日本SSAグローバル株式会社 代表取締役社長 細井洋一氏
 WM4000は、米SSA Globalが2003年に買収した米EXE Technologiesの「EXceed Fullfill 4000」の後継製品で、国内シェアトップのWMS。2004年8月にSSAグローバルの代表取締役社長に就任した細井洋一氏は、「物流革命の波が日本にも押し寄せてきており、ワールドワイドでもNo.1シェアのWMSには興味があった」という。

 米SSA Globalは、主にプロセス系に強いERPパッケージである「SSA BPCS」を提供している。同様に2003年に買収したオランダBaanのERP製品については、「組み立て系に強いのが特徴」と述べ、これらの買収により「生産管理から販売管理まで、さらに工場から倉庫、顧客までをエンドトゥエンドでカバーできる」とした。そして「ERPを拡張するWMSをはじめとするトランスポーテーションにフォーカスしたストラテジックソリューション本部を設置し、SAPができない、うまくいっていない部分から攻めていく」と今後の戦略を披露した。

 新バージョンとなるv3.9では、RFIDに標準で対応する点が特徴で、SSA BPCSとの連携機能も備えている。今後はロジスティックス分野の専門性をもつ企業との協業や、日本のメーカーや倉庫業者といった現場からの要望を開発にフィードバックすることで、「ERPからCRMなどすべての分野をワンストップで提供できるベンダーを目指していく」とした。


SA Warehouse Managementの国内シェア SSAグローバルの製品ラインアップ

SSAグローバル プロフェッショナルサービス本部 コンサルティングマネジャー 中川聡夫氏

RFIDを用いたケース/パレット単位の入荷処理機能を標準で備える

出荷時のASN生成、RFIDラベル出力も行える
 SSAグローバル プロフェッショナルサービス本部 コンサルティングマネジャーの中川聡夫氏によれば、実際に物流管理を行う場合には、商品が倉庫へ入荷する際に、ケース、パレットごとにRFIDタグがつけられる。これをRFIDリーダーで読み取り、サーバー側で事前に受け取っているASM(入荷予定明細)と突きあわせる手順となる。このときの処理はケース/パレット単位となるため、1行のASN明細に対して1000行ものデータが出てしまい、内容も詳細すぎて使い勝手が問題になる場合が多いという。
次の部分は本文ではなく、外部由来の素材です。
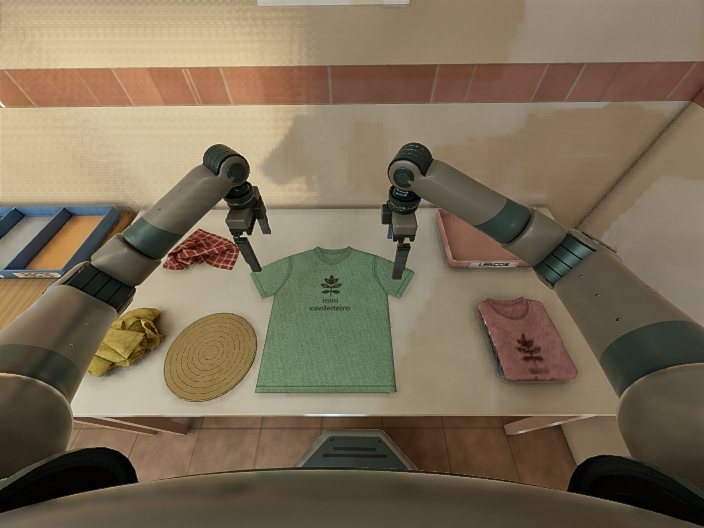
 このためWM4000には、パレット単位での合算表示機能や、入荷時にチェックした重量ベースの管理機能が備えられている。さらに返品処理を行った際に、倉庫内の棚やエリアを含めた代替品のASNを自動的に生成する機能も備え、小規模倉庫や無線ハンディ端末の使えない冷凍倉庫などで、紙ベースで在庫補充を行える機能も新たに追加されている。

 RFID機能については、在庫を引き当ててラベル出力し、パッキングのときにケース単位でRFIDを貼り付け、さらに入荷予定のデータを出荷先に送るといった一連の機能が標準パッケージに備えられており、Wal-Martが取引先企業の上位100社と行ったRFIDの実証実験で求められる要件にはすべて対応している。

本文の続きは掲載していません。